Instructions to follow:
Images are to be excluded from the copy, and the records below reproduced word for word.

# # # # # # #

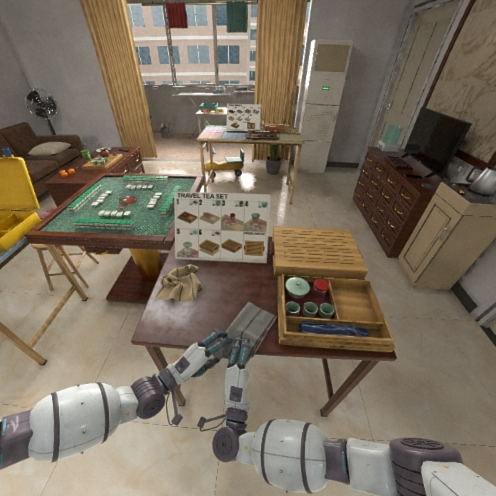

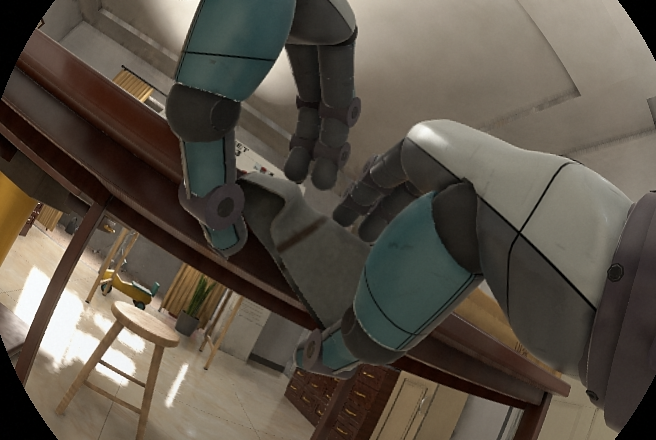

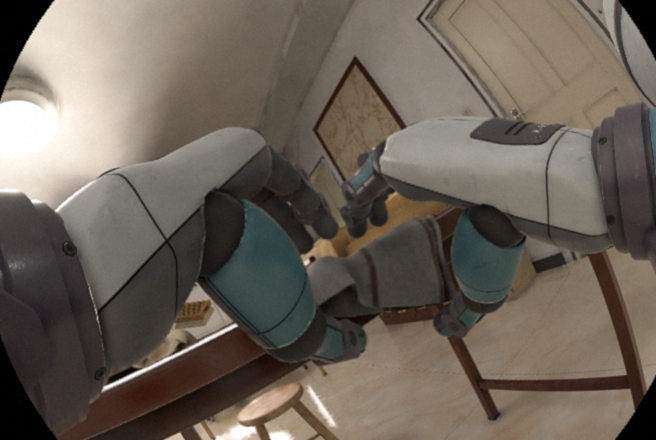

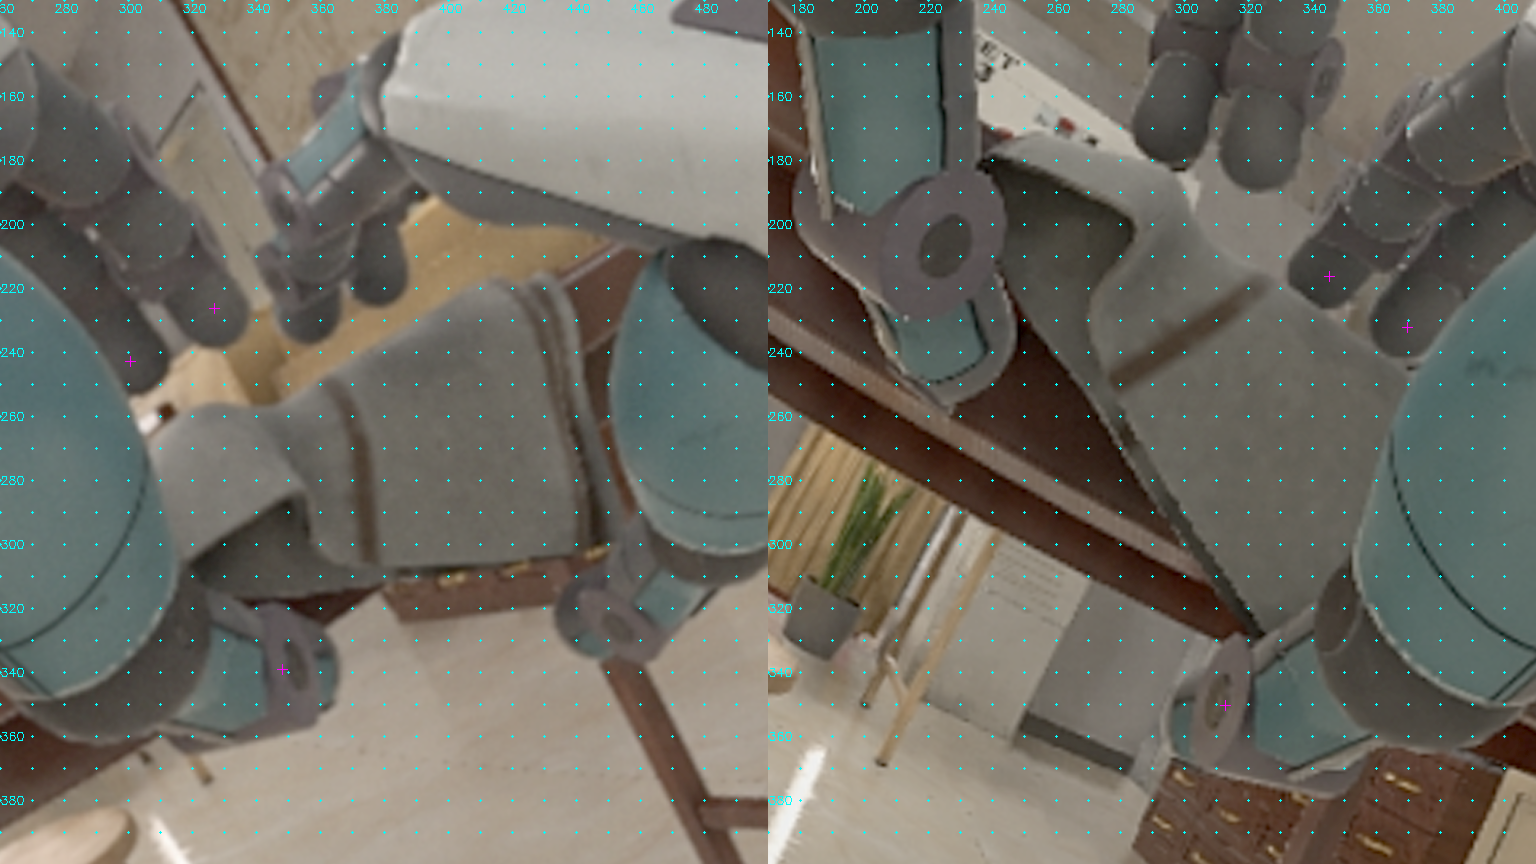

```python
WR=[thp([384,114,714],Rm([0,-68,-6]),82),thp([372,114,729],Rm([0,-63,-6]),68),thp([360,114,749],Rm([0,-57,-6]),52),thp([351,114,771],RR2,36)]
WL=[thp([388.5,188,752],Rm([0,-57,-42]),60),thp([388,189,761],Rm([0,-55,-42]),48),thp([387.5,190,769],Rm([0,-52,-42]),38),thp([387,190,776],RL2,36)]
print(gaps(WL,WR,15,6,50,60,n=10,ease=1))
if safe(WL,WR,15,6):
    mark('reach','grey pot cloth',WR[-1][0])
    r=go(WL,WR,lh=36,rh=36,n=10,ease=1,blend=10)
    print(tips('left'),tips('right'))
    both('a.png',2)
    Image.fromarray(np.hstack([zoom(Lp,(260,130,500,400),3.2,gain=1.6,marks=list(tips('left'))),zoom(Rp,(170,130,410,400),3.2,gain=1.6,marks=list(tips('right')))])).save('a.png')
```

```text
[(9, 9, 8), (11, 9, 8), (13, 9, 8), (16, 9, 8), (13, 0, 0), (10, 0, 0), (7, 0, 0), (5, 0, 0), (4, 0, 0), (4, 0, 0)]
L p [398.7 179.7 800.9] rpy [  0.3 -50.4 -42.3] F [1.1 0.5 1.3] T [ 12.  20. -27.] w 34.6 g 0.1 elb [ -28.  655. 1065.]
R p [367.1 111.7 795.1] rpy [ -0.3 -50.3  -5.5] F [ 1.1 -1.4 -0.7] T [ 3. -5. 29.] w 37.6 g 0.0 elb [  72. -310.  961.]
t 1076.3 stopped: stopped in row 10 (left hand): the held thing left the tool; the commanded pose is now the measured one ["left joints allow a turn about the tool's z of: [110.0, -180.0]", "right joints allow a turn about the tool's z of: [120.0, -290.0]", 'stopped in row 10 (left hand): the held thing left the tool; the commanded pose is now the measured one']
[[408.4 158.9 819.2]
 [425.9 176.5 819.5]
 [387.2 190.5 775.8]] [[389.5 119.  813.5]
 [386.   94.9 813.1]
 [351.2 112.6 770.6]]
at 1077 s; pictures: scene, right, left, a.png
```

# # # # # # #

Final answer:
```python
WR=[thp([384,114,714],Rm([0,-68,-6]),82),thp([372,114,729],Rm([0,-63,-6]),68),thp([360,114,749],Rm([0,-57,-6]),52),thp([351,114,771],RR2,36)]
WL=[thp([388.5,188,752],Rm([0,-57,-42]),60),thp([388,189,761],Rm([0,-55,-42]),48),thp([387.5,190,769],Rm([0,-52,-42]),38),thp([387,190,776],RL2,36)]
print(gaps(WL,WR,15,6,50,60,n=10,ease=1))
if safe(WL,WR,15,6):
    mark('reach','grey pot cloth',WR[-1][0])
    r=go(WL,WR,lh=36,rh=36,n=10,ease=1,blend=10)
    print(tips('left'),tips('right'))
    both('a.png',2)
    Image.fromarray(np.hstack([zoom(Lp,(260,130,500,400),3.2,gain=1.6,marks=list(tips('left'))),zoom(Rp,(170,130,410,400),3.2,gain=1.6,marks=list(tips('right')))])).save('a.png')
```

```text
[(9, 9, 8), (11, 9, 8), (13, 9, 8), (16, 9, 8), (13, 0, 0), (10, 0, 0), (7, 0, 0), (5, 0, 0), (4, 0, 0), (4, 0, 0)]
L p [398.7 179.7 800.9] rpy [  0.3 -50.4 -42.3] F [1.1 0.5 1.3] T [ 12.  20. -27.] w 34.6 g 0.1 elb [ -28.  655. 1065.]
R p [367.1 111.7 795.1] rpy [ -0.3 -50.3  -5.5] F [ 1.1 -1.4 -0.7] T [ 3. -5. 29.] w 37.6 g 0.0 elb [  72. -310.  961.]
t 1076.3 stopped: stopped in row 10 (left hand): the held thing left the tool; the commanded pose is now the measured one ["left joints allow a turn about the tool's z of: [110.0, -180.0]", "right joints allow a turn about the tool's z of: [120.0, -290.0]", 'stopped in row 10 (left hand): the held thing left the tool; the commanded pose is now the measured one']
[[408.4 158.9 819.2]
 [425.9 176.5 819.5]
 [387.2 190.5 775.8]] [[389.5 119.  813.5]
 [386.   94.9 813.1]
 [351.2 112.6 770.6]]
at 1077 s; pictures: scene, right, left, a.png
```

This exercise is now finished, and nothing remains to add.